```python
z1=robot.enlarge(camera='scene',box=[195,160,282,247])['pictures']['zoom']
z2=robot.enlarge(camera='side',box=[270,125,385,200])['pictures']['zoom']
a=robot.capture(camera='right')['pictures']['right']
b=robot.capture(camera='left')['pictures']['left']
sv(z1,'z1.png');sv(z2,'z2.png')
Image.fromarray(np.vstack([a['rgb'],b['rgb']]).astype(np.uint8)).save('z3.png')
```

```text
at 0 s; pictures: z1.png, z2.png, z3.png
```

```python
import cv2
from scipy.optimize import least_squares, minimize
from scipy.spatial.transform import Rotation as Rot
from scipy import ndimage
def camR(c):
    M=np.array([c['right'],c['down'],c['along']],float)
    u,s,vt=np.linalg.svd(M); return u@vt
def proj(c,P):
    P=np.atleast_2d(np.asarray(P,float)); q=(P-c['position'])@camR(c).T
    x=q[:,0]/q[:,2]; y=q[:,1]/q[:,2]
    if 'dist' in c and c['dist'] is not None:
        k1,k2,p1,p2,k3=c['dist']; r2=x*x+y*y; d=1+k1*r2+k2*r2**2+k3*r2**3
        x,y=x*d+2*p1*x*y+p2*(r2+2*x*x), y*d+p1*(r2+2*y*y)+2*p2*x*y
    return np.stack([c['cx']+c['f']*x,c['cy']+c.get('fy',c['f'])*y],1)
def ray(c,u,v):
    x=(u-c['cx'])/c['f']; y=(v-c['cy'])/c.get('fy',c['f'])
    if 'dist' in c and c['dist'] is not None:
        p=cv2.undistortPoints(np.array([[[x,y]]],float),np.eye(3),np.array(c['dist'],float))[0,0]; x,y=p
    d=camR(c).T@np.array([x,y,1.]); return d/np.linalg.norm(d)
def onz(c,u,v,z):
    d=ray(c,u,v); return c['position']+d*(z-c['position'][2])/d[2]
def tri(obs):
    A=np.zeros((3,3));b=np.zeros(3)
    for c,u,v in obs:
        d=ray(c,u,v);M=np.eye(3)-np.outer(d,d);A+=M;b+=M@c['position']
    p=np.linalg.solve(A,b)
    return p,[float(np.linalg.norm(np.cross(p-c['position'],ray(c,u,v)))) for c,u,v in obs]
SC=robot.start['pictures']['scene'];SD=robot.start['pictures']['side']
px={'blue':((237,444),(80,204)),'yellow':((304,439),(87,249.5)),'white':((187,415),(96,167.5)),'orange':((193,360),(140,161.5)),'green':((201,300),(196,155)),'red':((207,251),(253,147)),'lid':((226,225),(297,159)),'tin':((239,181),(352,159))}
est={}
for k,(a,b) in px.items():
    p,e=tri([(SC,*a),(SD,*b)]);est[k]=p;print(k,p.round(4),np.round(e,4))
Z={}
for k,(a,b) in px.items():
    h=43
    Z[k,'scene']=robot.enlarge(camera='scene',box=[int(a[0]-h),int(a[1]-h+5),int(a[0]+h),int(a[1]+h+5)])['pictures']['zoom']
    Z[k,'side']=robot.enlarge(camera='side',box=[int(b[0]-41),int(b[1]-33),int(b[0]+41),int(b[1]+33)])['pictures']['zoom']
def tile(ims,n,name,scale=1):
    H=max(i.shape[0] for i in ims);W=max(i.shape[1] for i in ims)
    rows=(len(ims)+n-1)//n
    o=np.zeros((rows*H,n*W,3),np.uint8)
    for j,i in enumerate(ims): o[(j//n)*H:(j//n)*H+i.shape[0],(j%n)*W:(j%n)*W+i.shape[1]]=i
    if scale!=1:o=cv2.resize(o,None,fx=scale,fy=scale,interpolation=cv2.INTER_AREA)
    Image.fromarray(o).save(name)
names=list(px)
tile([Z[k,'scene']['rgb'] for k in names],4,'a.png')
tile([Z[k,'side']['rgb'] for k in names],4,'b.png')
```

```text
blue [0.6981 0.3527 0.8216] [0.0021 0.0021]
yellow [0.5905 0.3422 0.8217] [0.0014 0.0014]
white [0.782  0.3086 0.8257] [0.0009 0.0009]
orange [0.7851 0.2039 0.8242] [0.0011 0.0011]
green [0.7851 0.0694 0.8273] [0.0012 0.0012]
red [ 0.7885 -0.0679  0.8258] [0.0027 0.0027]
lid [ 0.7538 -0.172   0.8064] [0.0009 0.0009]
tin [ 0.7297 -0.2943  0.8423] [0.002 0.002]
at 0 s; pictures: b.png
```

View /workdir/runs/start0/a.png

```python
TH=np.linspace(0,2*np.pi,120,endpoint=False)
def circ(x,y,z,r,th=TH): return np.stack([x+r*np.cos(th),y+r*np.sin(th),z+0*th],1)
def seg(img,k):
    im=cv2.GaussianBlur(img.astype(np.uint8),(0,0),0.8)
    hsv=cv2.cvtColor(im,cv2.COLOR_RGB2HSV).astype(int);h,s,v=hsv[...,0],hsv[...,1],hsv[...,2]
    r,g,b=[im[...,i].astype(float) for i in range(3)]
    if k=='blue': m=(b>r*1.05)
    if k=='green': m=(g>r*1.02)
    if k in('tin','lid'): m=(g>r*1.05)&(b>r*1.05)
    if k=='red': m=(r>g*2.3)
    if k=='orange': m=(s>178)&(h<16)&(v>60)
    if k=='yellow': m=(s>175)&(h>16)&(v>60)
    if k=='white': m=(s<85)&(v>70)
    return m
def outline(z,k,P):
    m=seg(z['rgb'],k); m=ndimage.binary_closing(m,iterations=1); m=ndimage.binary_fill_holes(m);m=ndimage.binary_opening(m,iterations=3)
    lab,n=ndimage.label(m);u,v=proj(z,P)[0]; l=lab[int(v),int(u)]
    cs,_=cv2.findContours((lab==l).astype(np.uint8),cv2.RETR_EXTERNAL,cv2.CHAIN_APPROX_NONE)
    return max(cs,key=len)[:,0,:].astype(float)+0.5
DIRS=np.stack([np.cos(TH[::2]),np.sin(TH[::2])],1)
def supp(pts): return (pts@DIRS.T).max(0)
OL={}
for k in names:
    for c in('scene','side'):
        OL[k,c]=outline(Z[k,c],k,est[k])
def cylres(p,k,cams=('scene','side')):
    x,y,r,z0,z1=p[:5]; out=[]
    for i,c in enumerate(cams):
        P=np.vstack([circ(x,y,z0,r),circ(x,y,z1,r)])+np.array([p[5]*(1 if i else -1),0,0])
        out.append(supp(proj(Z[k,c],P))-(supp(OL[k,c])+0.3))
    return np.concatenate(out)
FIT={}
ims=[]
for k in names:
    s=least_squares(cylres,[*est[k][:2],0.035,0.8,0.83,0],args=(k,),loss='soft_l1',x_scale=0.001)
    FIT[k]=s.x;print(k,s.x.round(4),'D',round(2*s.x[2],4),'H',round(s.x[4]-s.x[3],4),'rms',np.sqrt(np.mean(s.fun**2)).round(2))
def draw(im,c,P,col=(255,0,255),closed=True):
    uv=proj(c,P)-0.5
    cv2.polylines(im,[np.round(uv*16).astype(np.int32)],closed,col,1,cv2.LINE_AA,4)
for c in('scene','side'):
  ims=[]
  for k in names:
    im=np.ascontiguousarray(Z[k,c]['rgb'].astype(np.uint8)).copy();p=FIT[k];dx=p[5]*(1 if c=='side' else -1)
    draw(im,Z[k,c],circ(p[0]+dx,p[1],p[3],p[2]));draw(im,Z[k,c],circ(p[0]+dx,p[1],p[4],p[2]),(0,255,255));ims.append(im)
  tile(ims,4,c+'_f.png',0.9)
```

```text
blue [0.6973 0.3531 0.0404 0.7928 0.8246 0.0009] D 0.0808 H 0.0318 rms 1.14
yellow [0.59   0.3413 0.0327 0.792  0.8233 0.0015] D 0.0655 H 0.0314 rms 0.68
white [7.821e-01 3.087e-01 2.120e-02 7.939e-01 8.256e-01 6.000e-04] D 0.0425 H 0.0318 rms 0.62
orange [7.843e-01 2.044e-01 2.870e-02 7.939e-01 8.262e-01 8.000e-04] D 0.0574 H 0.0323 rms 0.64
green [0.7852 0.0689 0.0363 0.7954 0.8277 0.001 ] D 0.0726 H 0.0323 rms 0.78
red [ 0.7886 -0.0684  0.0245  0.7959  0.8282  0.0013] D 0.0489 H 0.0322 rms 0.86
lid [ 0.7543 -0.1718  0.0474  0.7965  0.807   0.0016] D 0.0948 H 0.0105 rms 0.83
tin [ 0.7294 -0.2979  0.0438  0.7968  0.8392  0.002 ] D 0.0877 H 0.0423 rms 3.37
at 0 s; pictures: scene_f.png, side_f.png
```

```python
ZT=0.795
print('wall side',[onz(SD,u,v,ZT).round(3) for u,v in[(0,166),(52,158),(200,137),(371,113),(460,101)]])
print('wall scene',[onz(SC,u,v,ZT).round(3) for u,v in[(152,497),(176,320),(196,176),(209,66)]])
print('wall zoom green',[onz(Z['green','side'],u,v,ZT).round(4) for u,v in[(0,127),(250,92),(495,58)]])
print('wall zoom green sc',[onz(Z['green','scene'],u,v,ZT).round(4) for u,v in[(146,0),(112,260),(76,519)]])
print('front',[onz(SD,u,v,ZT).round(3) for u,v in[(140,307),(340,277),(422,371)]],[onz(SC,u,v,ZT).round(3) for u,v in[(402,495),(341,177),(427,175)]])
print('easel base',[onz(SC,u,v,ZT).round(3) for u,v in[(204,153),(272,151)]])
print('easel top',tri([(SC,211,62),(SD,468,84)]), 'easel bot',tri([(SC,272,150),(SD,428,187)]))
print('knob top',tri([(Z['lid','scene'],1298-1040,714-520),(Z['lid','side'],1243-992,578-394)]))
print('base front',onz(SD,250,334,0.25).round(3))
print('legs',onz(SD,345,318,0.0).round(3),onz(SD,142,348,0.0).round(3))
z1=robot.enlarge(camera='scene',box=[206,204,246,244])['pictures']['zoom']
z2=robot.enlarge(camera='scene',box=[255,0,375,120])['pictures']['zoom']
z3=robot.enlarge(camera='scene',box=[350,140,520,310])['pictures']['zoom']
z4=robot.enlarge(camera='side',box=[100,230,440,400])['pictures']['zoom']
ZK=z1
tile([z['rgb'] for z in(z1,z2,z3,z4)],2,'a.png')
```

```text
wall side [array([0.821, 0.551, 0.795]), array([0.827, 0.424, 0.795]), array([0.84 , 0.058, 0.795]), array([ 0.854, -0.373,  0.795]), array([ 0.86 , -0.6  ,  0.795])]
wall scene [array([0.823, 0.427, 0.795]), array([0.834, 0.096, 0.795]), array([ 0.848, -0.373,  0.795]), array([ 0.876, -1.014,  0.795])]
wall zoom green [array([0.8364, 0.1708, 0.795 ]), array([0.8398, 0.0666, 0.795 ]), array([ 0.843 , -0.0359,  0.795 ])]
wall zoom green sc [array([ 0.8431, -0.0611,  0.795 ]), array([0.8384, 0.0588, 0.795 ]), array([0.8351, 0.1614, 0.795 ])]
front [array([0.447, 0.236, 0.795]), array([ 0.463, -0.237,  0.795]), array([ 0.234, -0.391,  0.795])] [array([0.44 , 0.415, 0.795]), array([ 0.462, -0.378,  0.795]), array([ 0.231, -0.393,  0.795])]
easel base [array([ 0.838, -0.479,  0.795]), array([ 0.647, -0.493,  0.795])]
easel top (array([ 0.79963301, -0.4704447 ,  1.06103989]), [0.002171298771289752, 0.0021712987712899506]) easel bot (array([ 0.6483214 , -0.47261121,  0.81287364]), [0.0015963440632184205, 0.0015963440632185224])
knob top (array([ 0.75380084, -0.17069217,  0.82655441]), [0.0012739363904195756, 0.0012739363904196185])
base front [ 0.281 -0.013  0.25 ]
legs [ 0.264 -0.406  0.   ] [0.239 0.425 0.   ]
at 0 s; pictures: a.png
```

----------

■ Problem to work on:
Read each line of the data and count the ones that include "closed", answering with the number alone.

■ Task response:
2